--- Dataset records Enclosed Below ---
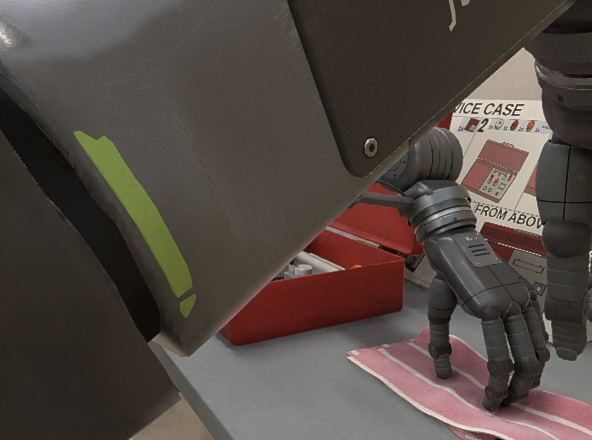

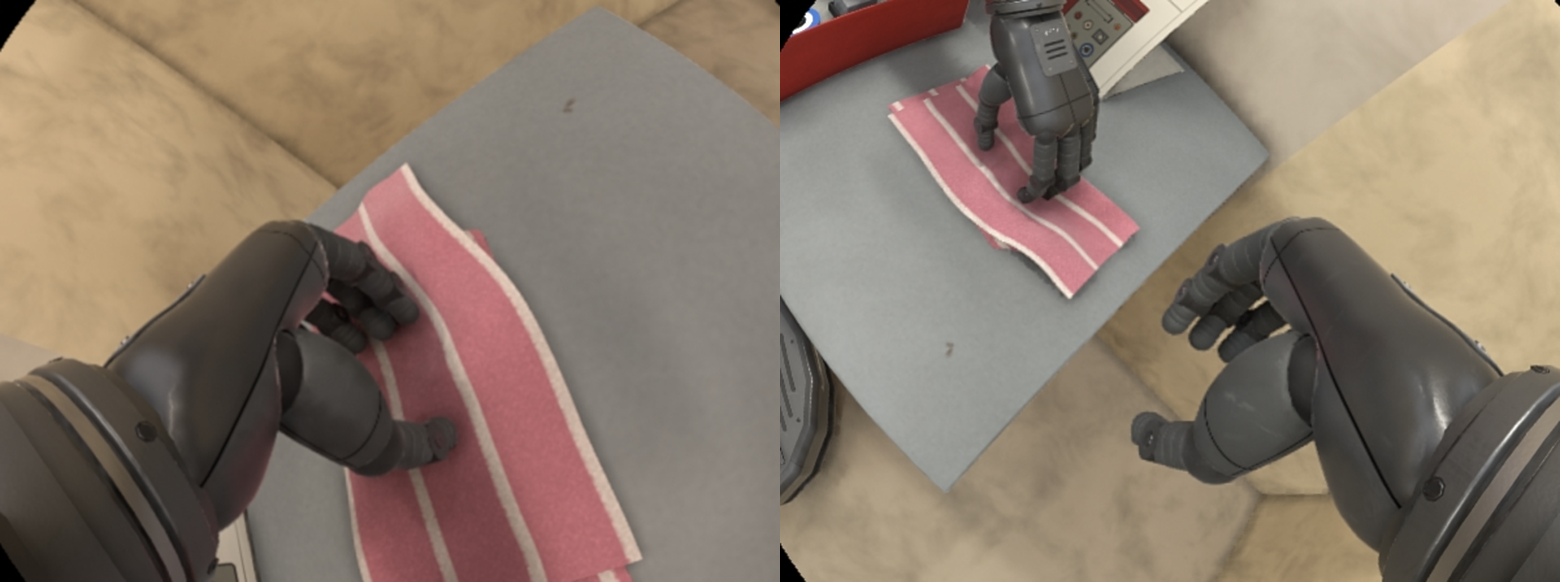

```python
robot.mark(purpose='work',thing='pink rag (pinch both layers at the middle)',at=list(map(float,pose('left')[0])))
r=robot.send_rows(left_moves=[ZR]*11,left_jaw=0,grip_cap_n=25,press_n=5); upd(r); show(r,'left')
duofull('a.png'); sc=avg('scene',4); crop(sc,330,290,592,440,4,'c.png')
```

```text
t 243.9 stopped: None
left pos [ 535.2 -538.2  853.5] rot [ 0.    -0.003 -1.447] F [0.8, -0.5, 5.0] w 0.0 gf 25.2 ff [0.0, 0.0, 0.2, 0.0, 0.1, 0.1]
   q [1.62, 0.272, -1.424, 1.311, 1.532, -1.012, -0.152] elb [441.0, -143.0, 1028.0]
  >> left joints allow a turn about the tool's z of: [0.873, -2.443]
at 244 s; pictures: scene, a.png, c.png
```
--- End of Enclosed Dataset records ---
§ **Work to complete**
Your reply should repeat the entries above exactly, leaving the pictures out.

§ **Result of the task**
```python
robot.mark(purpose='work',thing='pink rag (pinch both layers at the middle)',at=list(map(float,pose('left')[0])))
r=robot.send_rows(left_moves=[ZR]*11,left_jaw=0,grip_cap_n=25,press_n=5); upd(r); show(r,'left')
duofull('a.png'); sc=avg('scene',4); crop(sc,330,290,592,440,4,'c.png')
```

```text
t 243.9 stopped: None
left pos [ 535.2 -538.2  853.5] rot [ 0.    -0.003 -1.447] F [0.8, -0.5, 5.0] w 0.0 gf 25.2 ff [0.0, 0.0, 0.2, 0.0, 0.1, 0.1]
   q [1.62, 0.272, -1.424, 1.311, 1.532, -1.012, -0.152] elb [441.0, -143.0, 1028.0]
  >> left joints allow a turn about the tool's z of: [0.873, -2.443]
at 244 s; pictures: scene, a.png, c.png
```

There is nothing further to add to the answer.